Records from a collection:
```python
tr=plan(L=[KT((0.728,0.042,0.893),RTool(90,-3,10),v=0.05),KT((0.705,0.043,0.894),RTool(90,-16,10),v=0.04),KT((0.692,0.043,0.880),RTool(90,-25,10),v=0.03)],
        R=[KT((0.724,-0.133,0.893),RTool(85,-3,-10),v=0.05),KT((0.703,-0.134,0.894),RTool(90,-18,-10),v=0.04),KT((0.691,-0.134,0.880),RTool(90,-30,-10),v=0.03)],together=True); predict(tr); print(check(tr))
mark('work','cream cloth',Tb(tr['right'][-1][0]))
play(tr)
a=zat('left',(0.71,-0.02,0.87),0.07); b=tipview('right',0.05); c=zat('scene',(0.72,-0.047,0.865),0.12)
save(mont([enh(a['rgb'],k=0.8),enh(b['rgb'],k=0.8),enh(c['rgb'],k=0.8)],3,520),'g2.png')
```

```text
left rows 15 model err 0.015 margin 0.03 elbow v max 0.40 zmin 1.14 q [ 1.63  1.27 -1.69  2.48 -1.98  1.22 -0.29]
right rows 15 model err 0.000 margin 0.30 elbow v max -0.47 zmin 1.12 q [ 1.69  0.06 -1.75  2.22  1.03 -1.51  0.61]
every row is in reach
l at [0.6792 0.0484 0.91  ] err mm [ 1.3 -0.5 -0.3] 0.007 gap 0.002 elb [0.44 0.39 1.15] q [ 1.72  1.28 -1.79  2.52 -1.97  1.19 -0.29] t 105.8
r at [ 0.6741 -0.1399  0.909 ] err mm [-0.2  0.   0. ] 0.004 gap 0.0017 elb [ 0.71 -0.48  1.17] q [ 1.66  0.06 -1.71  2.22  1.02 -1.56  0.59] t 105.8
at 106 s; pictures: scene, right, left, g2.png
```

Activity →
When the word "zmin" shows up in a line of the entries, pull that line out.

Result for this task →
left rows 15 model err 0.015 margin 0.03 elbow v max 0.40 zmin 1.14 q [ 1.63  1.27 -1.69  2.48 -1.98  1.22 -0.29]
right rows 15 model err 0.000 margin 0.30 elbow v max -0.47 zmin 1.12 q [ 1.69  0.06 -1.75  2.22  1.03 -1.51  0.61]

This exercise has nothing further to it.